Десятиметровая глиняная модель памятника Николаю II отправлена в Ленинград для отливки в металле. К столетию со дня коронации последнего императора, в мае сего года на Боровицкой площади может стать гигантское изделие, ругающееся не только над эстетическим чувством, но — что хуже — над элементарными началами государственного сознания.
Проект памятника представляет собой колокол, на котором стоит венчаемый на царство Николай II в горностаевой мантии, увенчанный короной, со скипетром и державой. Предполагается, что такой монумент, представляющий собой пластическое выражение народного гимна "Царствуй на славу нам, царствуй на страх врагам", будет особенно кстати открыть 26 мая — в столетнюю годовщину коронации. Но трудно отыскать монарха, чье царствование в большей степени не соответствовало бы словам народного гимна — как по неслыханному бесстрашию врагов трона, так и по бесславию Ходынки, Цусимы, распутинщины, поражений на фронтах первой мировой и страшного финала: "И вот российская корона в февральскую катится грязь". Явление во всем коронационном блеске бронзового монарха, итог царствования которого выражен словами "Не изнемог в бою орел двуглавый, а жалко, унизительно издох", — это насмешка, злее которой трудно и представить. Воздвижение памятника к столетию коронации, т. е. акт осознанно символический, представляется тем более фантастическим, что главный символ коронационных торжеств 1896 года — это Ходынка. Как символ возрожденного российской государства возводится памятник зловещему предзнаменованию, вызвавшему негромкую, но единодушную реакцию современников: "Не к добру это. Не будет прока от этого царствования".
Когда кто-либо тщится художественно выражать себя в аляповатых римейках некогда разрушенных храмов, это говорит лишь об его эстетическом и идеологическом бессилии. Но когда за три недели до выборов, на которых должна решаться судьба власти, предполагается, как бы прописывая собственное будущее, с великой помпой открывать триумфальный монумент символа неслыханной российской катастрофы, такую историческую и эстетическую нечуткость и даже более того — отсутствие простейшего суеверного предчувствия — трудно воспринять иначе, как предзнаменование новых великих бед. Говорят, что дурной вкус ведет к преступлению — не хотелось бы, чтобы он привел к катастрофе.
Вряд ли исполнители и лоббисты фантастического проекта вообще об этом думали. Как при расставлении всюду памятников Ленину сроду не было попыток — хотя бы даже и любяще-верноподданных — вдуматься в смысл ленинского образа, так думалка пребывает в естественном и привычном бездействии и при переключении с классиков марксизма на последних Романовых. Еще более трудно при таком состоянии думалки уразуметь близкий к кощунству религиозный смысл проекта.

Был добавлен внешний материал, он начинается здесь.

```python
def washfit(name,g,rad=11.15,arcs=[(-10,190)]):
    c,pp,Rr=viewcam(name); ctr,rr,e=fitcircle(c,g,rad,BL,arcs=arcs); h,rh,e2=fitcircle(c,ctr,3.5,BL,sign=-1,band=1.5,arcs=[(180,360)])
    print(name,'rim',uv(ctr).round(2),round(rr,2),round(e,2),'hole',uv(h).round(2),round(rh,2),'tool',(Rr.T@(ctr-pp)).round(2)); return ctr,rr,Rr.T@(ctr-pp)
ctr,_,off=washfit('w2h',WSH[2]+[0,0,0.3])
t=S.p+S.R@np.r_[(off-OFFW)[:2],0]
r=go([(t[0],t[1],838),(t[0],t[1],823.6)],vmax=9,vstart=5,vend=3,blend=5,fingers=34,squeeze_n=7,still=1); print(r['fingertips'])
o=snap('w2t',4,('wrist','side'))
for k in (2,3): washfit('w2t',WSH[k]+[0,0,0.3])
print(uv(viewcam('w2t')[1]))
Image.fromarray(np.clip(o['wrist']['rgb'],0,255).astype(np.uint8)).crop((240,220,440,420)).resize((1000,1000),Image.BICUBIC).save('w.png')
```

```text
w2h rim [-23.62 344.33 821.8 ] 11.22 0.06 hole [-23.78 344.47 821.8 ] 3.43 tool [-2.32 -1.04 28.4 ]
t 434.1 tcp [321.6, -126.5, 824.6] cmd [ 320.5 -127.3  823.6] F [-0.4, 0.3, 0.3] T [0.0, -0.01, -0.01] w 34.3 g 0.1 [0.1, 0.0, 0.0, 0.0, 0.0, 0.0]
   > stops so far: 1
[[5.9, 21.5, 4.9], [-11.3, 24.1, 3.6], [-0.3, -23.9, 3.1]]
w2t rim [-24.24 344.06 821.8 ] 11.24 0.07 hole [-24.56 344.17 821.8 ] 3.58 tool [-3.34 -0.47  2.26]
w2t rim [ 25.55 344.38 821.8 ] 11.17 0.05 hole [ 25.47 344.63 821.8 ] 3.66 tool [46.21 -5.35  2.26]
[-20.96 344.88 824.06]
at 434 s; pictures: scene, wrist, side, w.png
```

С точки зрения светской монарх со всеми регалиями олицетворяет собой силу и славу государства — известно, какими были эти сила и слава. Однако на то можно возразить, что Ходынка, Цусима, Распутин и пр. суть акциденции — "проходит образ мира сего", а субстанцией проекта является прославление не конкретного царя и конкретного царствования, а иконы царя, иконы царствования. Однако при таком повороте темы обнаруживается нечто худшее, чем все распутины, вместе взятые: любовно изваянный православным художником монумент изображает помазание на царство человека, впоследствии отрекшегося от престола.

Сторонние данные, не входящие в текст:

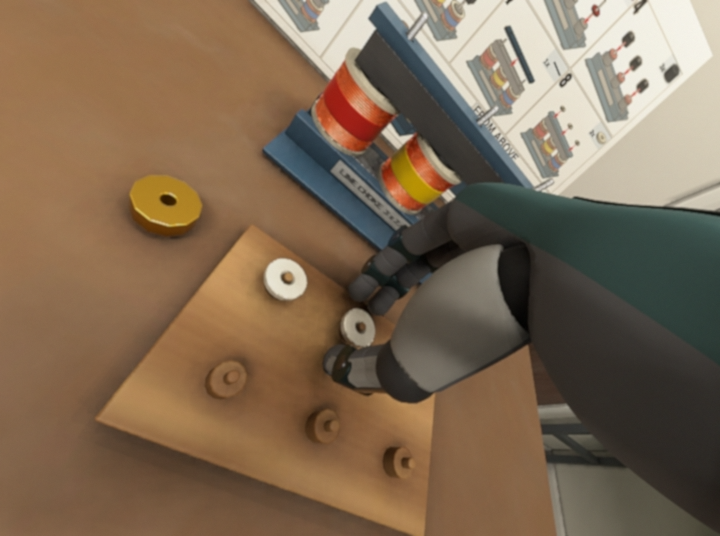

Но у царя нет такого права — корона христианского монарха снимается только с головой. С религиозной точки зрения венчание на царство есть своего рода таинство, навеки соединяющее государя со своей землей, и это единение может быть нарушено лишь смертью монарха. Как писал Иван Ильин, "Государь и Великий Князь отреклись не просто от 'права' на престол, но от своей, религиозно освященной, монархической и династической обязанности блюсти престол, властно править, спасать свой народ", у царей в силу их монаршей присяги "нет права на отречение от престола в час великой национальной опасности", как у солдата на поле боя нет права на отречение от воинских обязанностей. Изображающий миг миропомазания клыковский памятник — буде его все-таки воздвигнут — будет небывалым в мировой истории памятником в честь нарушения священной присяги.
Здесь не идет речь об осуждении покойного государя. Достойно и праведно приняв мученическую смерть из рук коммунистических убийц, последний император стоит сейчас перед другим судом, более милосердным, чем людской. Но именно милосердие к памяти государя не велит делать предметом постоянного и укоряющего обозрения миг принятия им на себя тех священных обязанностей, которые он не в силах оказался исполнить. Царь уже принял муки от рук большевика Юрковского, и новые посмертные муки от рук ваятеля Клыкова излишни и жестоки.